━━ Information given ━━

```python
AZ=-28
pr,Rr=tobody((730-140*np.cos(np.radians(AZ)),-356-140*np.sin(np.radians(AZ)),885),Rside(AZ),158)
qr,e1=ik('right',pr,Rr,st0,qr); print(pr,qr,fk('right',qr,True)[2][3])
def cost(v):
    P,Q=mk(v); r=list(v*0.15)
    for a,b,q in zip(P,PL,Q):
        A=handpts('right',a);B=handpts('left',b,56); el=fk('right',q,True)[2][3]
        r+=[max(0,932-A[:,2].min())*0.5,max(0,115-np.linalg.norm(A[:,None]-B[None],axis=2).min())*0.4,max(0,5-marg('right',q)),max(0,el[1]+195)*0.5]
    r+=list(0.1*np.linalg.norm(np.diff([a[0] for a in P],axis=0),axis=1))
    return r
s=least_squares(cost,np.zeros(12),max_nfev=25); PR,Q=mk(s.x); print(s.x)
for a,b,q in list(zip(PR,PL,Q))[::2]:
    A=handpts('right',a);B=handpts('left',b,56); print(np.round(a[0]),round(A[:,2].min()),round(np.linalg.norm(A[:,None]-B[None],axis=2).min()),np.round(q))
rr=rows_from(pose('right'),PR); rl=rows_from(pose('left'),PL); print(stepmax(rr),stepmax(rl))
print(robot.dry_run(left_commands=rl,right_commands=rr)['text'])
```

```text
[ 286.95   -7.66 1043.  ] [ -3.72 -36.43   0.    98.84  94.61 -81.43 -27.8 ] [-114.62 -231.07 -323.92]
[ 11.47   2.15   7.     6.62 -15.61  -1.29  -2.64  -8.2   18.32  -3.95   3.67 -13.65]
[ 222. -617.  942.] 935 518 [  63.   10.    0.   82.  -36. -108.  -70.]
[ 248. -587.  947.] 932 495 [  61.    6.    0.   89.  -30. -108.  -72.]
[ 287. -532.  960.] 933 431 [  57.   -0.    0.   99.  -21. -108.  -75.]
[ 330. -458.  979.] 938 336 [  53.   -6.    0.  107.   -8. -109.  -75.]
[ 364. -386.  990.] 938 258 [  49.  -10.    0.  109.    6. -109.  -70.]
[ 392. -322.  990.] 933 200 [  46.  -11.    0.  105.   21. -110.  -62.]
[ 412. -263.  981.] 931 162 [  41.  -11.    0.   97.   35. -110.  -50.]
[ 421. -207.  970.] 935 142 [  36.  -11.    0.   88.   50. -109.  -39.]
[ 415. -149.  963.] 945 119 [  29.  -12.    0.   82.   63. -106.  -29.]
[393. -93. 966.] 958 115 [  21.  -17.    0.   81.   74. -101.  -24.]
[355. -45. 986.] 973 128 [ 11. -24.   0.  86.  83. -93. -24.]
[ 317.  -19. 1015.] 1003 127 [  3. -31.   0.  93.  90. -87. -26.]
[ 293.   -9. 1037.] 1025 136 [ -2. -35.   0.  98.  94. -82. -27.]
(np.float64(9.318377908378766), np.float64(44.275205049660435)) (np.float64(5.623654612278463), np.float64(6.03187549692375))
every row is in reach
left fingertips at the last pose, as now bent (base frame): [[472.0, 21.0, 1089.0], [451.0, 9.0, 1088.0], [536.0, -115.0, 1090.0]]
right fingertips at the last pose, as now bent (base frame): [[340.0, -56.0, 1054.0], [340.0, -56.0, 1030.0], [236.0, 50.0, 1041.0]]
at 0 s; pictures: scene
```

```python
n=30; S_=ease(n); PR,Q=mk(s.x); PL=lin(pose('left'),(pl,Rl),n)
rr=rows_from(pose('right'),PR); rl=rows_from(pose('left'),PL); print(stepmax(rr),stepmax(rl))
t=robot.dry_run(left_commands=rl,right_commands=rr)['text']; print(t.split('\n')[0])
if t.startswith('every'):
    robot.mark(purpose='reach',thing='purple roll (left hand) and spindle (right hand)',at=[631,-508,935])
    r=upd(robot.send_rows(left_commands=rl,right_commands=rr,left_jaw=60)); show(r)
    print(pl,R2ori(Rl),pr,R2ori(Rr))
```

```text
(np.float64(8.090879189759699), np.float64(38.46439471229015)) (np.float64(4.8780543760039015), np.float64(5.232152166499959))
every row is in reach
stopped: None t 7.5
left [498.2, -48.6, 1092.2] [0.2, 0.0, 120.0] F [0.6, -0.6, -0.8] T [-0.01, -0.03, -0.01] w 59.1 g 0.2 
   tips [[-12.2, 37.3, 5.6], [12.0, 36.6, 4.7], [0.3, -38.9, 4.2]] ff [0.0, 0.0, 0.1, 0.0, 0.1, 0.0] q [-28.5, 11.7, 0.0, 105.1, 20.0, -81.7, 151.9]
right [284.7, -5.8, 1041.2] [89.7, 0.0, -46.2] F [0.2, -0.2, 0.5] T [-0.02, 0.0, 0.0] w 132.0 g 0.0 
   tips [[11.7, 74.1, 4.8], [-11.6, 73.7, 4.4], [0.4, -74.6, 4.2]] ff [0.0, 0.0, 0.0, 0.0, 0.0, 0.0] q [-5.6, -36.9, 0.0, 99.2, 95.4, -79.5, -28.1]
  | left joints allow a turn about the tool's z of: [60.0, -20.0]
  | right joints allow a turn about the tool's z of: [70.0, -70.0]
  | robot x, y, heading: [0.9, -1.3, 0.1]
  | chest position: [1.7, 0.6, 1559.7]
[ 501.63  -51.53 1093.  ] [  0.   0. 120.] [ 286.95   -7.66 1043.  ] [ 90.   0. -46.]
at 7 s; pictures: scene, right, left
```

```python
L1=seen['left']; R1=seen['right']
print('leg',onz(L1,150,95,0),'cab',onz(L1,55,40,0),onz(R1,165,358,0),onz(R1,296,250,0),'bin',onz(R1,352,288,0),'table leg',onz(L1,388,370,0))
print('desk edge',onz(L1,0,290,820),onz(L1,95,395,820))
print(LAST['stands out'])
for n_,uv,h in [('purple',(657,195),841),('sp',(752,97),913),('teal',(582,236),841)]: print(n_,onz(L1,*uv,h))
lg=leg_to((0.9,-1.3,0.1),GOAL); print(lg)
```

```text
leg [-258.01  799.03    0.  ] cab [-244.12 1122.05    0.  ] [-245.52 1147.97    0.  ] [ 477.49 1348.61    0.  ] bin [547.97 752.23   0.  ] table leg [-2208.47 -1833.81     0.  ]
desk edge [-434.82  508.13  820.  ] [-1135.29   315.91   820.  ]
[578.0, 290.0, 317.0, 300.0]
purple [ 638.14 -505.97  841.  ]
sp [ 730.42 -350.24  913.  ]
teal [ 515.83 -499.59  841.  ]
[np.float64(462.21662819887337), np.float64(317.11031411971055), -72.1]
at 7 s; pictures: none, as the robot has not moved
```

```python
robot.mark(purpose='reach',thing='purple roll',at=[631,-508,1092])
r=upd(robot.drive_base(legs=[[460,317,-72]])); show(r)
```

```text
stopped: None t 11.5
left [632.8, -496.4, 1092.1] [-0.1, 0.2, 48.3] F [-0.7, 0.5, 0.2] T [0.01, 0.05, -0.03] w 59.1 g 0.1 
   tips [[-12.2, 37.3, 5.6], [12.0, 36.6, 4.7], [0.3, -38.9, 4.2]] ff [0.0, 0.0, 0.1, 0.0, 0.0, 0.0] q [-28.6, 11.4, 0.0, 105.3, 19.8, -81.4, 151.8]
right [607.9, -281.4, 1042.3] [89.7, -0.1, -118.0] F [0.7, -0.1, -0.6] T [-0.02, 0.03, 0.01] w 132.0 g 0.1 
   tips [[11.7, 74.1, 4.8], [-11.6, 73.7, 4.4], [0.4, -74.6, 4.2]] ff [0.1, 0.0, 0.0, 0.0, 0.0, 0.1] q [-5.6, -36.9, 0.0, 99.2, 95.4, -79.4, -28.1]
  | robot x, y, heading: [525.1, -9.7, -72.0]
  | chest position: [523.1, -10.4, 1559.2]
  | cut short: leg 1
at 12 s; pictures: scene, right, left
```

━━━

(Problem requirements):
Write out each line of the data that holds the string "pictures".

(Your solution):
at 0 s; pictures: scene
at 7 s; pictures: scene, right, left
at 7 s; pictures: none, as the robot has not moved
at 12 s; pictures: scene, right, left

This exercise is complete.